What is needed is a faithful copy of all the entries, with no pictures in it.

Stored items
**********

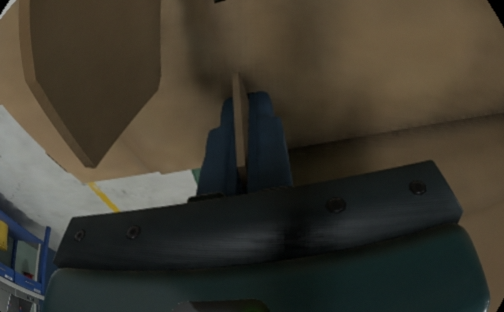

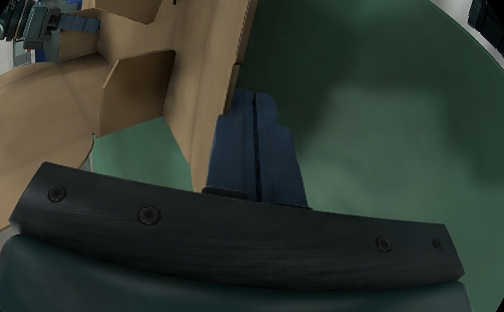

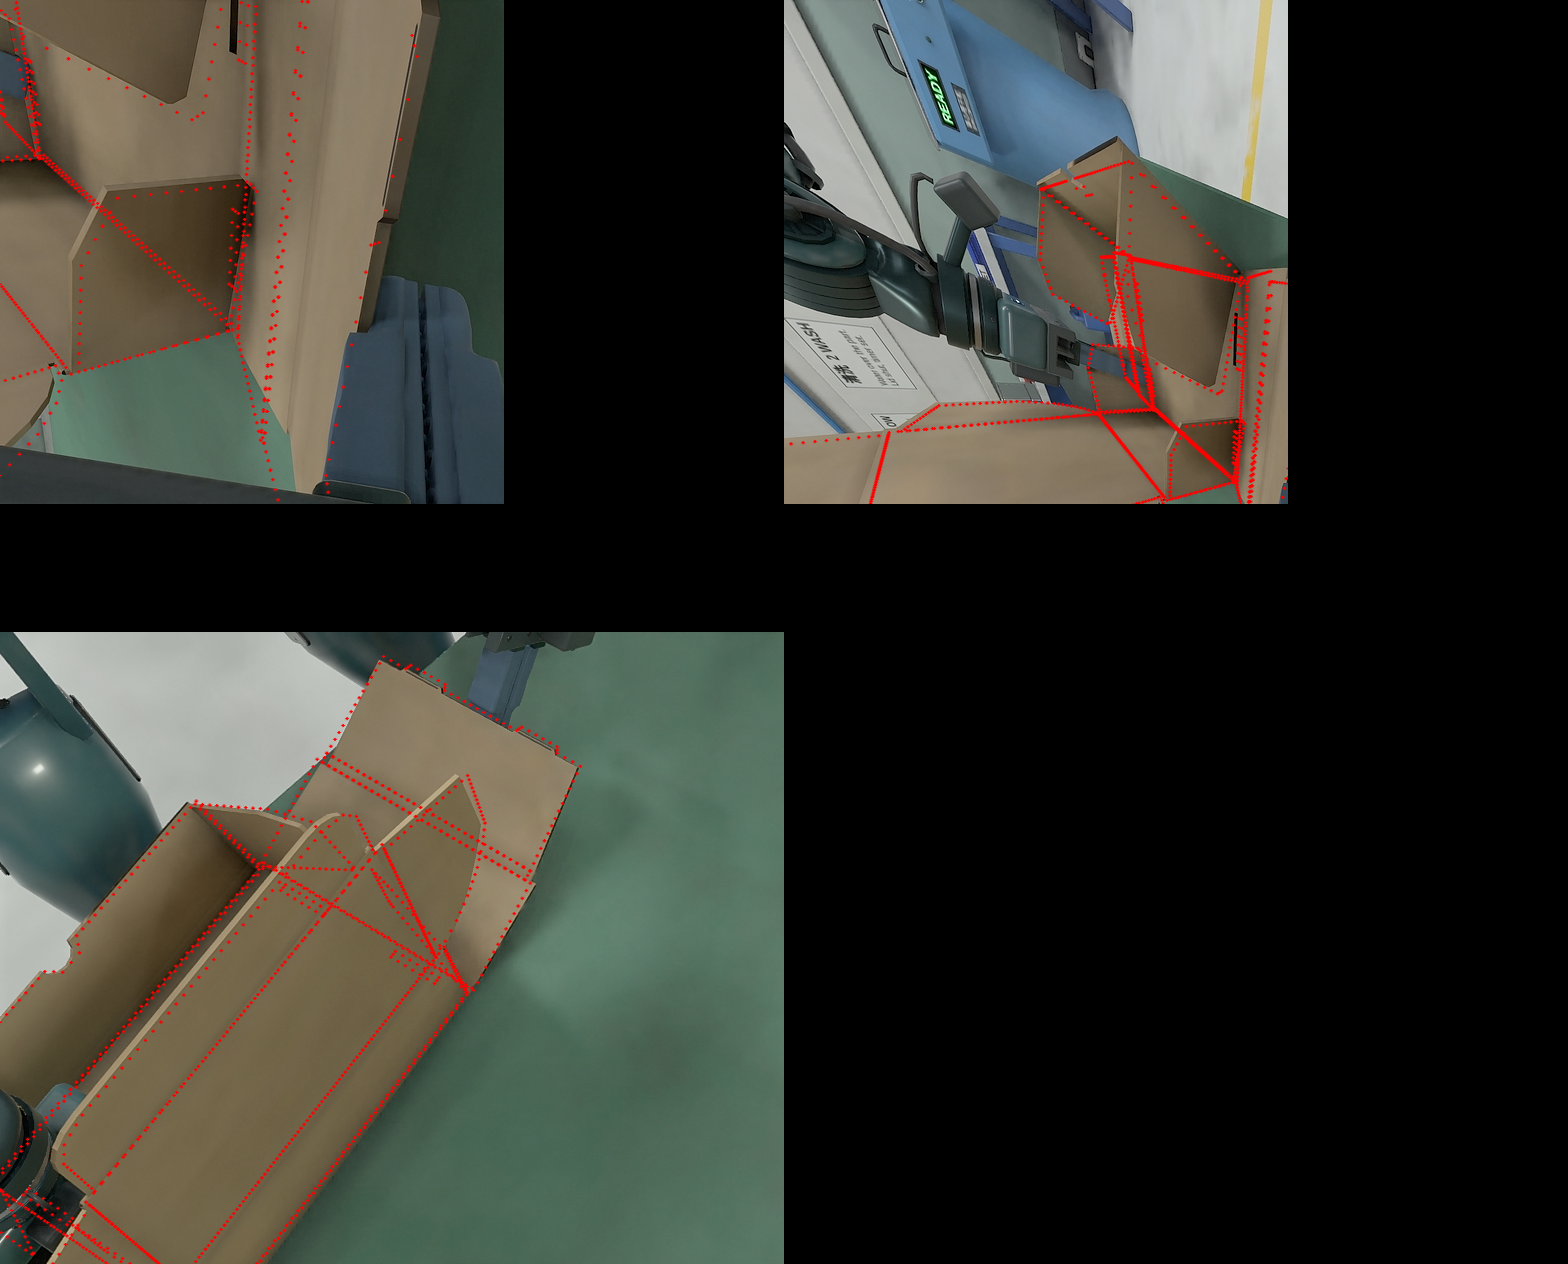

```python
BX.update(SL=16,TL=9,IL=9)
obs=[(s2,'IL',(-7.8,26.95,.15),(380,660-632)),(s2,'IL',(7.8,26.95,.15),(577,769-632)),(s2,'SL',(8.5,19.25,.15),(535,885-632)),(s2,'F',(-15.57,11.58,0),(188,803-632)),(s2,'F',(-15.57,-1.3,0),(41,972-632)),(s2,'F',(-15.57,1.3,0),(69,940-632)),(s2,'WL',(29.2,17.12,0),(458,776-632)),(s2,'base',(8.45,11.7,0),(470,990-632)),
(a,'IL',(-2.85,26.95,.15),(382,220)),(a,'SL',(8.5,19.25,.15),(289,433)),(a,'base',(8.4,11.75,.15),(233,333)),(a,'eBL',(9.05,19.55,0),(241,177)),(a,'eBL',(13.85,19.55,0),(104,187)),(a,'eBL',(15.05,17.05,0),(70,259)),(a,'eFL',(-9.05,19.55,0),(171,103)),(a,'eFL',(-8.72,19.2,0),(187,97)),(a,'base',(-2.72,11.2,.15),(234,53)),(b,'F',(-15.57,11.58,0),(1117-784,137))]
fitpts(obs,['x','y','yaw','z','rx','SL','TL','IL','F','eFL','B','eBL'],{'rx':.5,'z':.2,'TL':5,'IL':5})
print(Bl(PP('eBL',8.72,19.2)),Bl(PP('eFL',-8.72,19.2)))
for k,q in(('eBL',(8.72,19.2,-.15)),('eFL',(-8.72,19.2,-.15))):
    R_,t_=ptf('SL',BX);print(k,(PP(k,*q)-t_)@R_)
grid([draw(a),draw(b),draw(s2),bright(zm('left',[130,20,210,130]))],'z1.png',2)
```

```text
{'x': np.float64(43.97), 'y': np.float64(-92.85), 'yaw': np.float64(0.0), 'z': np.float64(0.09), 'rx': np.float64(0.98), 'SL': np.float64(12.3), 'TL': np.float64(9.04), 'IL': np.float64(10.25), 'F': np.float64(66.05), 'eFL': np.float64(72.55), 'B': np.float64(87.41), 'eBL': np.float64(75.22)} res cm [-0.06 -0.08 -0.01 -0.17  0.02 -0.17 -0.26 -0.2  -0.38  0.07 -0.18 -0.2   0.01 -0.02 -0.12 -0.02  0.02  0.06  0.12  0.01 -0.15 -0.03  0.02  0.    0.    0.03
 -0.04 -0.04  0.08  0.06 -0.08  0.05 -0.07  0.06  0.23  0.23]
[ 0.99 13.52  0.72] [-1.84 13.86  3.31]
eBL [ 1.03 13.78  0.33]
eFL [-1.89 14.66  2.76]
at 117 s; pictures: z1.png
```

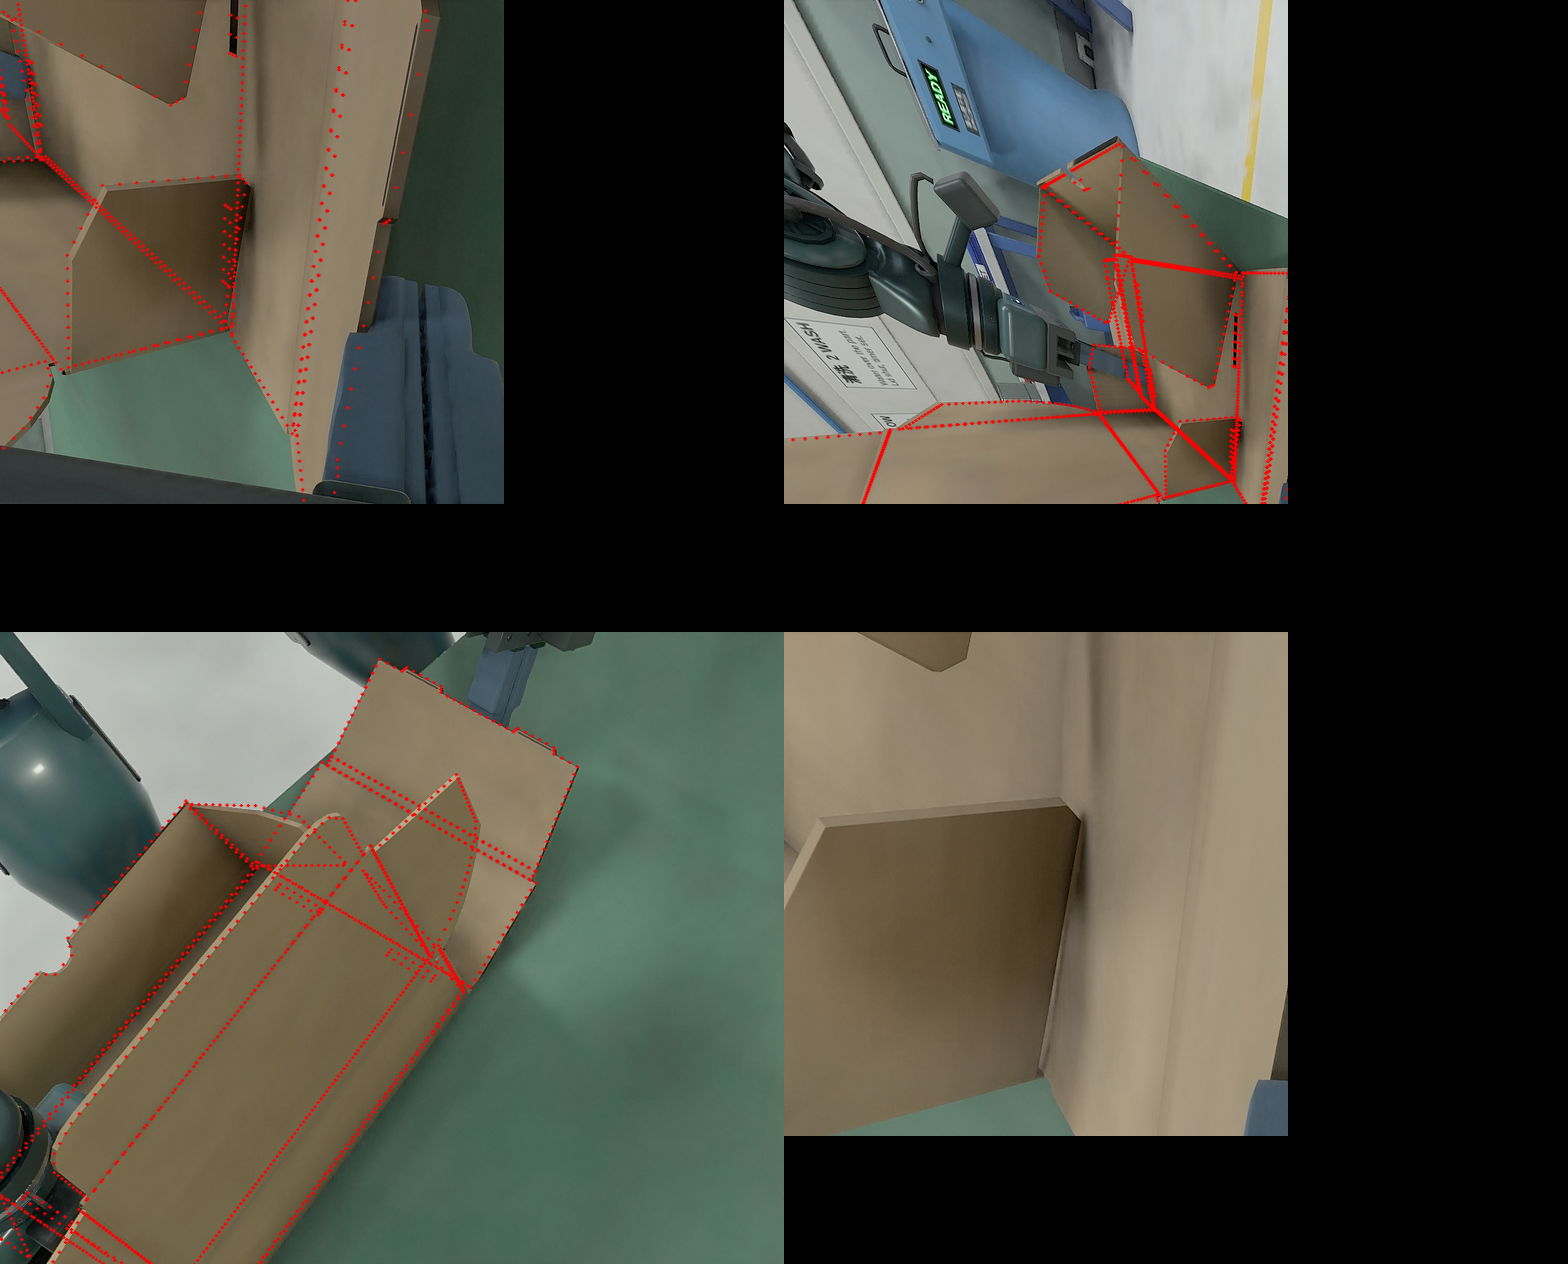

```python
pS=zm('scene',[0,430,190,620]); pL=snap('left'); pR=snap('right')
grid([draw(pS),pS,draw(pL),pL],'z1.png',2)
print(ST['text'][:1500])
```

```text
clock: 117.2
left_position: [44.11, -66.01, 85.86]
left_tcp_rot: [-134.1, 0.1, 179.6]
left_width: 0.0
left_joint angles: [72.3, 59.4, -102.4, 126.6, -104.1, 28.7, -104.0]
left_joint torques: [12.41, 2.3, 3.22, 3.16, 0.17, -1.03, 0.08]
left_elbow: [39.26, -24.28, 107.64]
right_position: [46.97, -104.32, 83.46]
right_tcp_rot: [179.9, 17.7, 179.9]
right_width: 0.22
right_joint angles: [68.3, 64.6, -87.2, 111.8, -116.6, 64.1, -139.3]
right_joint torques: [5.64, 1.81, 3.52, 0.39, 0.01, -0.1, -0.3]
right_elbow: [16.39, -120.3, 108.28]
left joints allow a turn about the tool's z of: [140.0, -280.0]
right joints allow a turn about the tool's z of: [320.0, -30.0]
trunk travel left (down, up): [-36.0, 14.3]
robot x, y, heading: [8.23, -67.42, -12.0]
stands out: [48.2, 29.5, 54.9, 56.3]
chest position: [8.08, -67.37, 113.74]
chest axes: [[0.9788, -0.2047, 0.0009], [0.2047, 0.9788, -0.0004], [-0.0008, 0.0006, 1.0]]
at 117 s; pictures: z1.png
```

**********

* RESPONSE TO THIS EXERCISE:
```python
BX.update(SL=16,TL=9,IL=9)
obs=[(s2,'IL',(-7.8,26.95,.15),(380,660-632)),(s2,'IL',(7.8,26.95,.15),(577,769-632)),(s2,'SL',(8.5,19.25,.15),(535,885-632)),(s2,'F',(-15.57,11.58,0),(188,803-632)),(s2,'F',(-15.57,-1.3,0),(41,972-632)),(s2,'F',(-15.57,1.3,0),(69,940-632)),(s2,'WL',(29.2,17.12,0),(458,776-632)),(s2,'base',(8.45,11.7,0),(470,990-632)),
(a,'IL',(-2.85,26.95,.15),(382,220)),(a,'SL',(8.5,19.25,.15),(289,433)),(a,'base',(8.4,11.75,.15),(233,333)),(a,'eBL',(9.05,19.55,0),(241,177)),(a,'eBL',(13.85,19.55,0),(104,187)),(a,'eBL',(15.05,17.05,0),(70,259)),(a,'eFL',(-9.05,19.55,0),(171,103)),(a,'eFL',(-8.72,19.2,0),(187,97)),(a,'base',(-2.72,11.2,.15),(234,53)),(b,'F',(-15.57,11.58,0),(1117-784,137))]
fitpts(obs,['x','y','yaw','z','rx','SL','TL','IL','F','eFL','B','eBL'],{'rx':.5,'z':.2,'TL':5,'IL':5})
print(Bl(PP('eBL',8.72,19.2)),Bl(PP('eFL',-8.72,19.2)))
for k,q in(('eBL',(8.72,19.2,-.15)),('eFL',(-8.72,19.2,-.15))):
    R_,t_=ptf('SL',BX);print(k,(PP(k,*q)-t_)@R_)
grid([draw(a),draw(b),draw(s2),bright(zm('left',[130,20,210,130]))],'z1.png',2)
```

```text
{'x': np.float64(43.97), 'y': np.float64(-92.85), 'yaw': np.float64(0.0), 'z': np.float64(0.09), 'rx': np.float64(0.98), 'SL': np.float64(12.3), 'TL': np.float64(9.04), 'IL': np.float64(10.25), 'F': np.float64(66.05), 'eFL': np.float64(72.55), 'B': np.float64(87.41), 'eBL': np.float64(75.22)} res cm [-0.06 -0.08 -0.01 -0.17  0.02 -0.17 -0.26 -0.2  -0.38  0.07 -0.18 -0.2   0.01 -0.02 -0.12 -0.02  0.02  0.06  0.12  0.01 -0.15 -0.03  0.02  0.    0.    0.03
 -0.04 -0.04  0.08  0.06 -0.08  0.05 -0.07  0.06  0.23  0.23]
[ 0.99 13.52  0.72] [-1.84 13.86  3.31]
eBL [ 1.03 13.78  0.33]
eFL [-1.89 14.66  2.76]
at 117 s; pictures: z1.png
```


```python
pS=zm('scene',[0,430,190,620]); pL=snap('left'); pR=snap('right')
grid([draw(pS),pS,draw(pL),pL],'z1.png',2)
print(ST['text'][:1500])
```

```text
clock: 117.2
left_position: [44.11, -66.01, 85.86]
left_tcp_rot: [-134.1, 0.1, 179.6]
left_width: 0.0
left_joint angles: [72.3, 59.4, -102.4, 126.6, -104.1, 28.7, -104.0]
left_joint torques: [12.41, 2.3, 3.22, 3.16, 0.17, -1.03, 0.08]
left_elbow: [39.26, -24.28, 107.64]
right_position: [46.97, -104.32, 83.46]
right_tcp_rot: [179.9, 17.7, 179.9]
right_width: 0.22
right_joint angles: [68.3, 64.6, -87.2, 111.8, -116.6, 64.1, -139.3]
right_joint torques: [5.64, 1.81, 3.52, 0.39, 0.01, -0.1, -0.3]
right_elbow: [16.39, -120.3, 108.28]
left joints allow a turn about the tool's z of: [140.0, -280.0]
right joints allow a turn about the tool's z of: [320.0, -30.0]
trunk travel left (down, up): [-36.0, 14.3]
robot x, y, heading: [8.23, -67.42, -12.0]
stands out: [48.2, 29.5, 54.9, 56.3]
chest position: [8.08, -67.37, 113.74]
chest axes: [[0.9788, -0.2047, 0.0009], [0.2047, 0.9788, -0.0004], [-0.0008, 0.0006, 1.0]]
at 117 s; pictures: z1.png
```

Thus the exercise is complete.